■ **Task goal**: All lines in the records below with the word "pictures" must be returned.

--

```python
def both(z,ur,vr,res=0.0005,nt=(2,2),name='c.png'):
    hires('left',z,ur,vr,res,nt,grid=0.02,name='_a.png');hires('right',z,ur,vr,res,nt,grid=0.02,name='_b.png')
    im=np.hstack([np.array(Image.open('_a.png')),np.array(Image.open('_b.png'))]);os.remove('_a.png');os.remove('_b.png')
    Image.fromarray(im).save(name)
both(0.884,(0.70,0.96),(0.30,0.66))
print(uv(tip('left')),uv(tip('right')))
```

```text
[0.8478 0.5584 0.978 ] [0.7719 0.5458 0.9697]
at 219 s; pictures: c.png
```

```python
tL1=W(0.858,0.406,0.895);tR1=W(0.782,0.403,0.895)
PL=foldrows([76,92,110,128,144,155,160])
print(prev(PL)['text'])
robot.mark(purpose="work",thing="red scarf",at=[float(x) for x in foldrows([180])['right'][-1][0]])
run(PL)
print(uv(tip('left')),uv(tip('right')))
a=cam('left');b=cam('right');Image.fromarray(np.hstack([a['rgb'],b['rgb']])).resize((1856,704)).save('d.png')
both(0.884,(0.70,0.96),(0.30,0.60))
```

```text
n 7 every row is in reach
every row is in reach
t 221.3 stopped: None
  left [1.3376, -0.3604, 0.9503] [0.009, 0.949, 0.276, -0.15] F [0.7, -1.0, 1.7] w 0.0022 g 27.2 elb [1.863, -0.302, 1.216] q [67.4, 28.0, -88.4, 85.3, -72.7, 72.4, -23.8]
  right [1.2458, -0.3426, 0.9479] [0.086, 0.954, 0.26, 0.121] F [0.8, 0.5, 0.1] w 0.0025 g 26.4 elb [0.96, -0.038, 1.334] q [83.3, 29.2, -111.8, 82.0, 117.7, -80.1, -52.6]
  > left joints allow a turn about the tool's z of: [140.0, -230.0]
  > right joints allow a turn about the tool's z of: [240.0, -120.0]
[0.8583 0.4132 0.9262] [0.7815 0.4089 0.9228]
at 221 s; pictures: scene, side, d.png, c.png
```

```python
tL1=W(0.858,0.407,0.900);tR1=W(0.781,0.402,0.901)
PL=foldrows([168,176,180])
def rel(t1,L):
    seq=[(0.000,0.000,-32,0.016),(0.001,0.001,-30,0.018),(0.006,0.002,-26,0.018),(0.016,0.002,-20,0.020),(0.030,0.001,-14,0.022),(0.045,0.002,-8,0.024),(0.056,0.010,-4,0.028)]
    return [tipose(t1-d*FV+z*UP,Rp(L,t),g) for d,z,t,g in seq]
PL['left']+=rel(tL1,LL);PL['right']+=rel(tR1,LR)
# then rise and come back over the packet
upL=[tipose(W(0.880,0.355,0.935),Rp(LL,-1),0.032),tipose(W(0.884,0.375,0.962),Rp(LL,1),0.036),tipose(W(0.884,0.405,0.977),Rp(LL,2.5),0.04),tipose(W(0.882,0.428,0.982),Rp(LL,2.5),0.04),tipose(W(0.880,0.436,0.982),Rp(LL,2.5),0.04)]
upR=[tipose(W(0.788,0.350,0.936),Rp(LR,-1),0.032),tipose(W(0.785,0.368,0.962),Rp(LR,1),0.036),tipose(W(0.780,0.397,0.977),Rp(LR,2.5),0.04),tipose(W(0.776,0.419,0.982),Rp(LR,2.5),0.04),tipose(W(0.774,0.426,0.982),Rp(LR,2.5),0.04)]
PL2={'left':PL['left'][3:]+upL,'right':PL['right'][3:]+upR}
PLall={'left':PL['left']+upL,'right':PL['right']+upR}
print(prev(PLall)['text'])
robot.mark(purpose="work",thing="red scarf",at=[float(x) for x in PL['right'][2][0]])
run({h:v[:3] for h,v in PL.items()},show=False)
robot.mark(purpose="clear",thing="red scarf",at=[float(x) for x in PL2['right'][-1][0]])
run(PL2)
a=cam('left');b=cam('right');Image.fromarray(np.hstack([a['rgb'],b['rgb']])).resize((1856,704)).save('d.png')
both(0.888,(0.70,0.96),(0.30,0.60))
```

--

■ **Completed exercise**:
at 219 s; pictures: c.png
at 221 s; pictures: scene, side, d.png, c.png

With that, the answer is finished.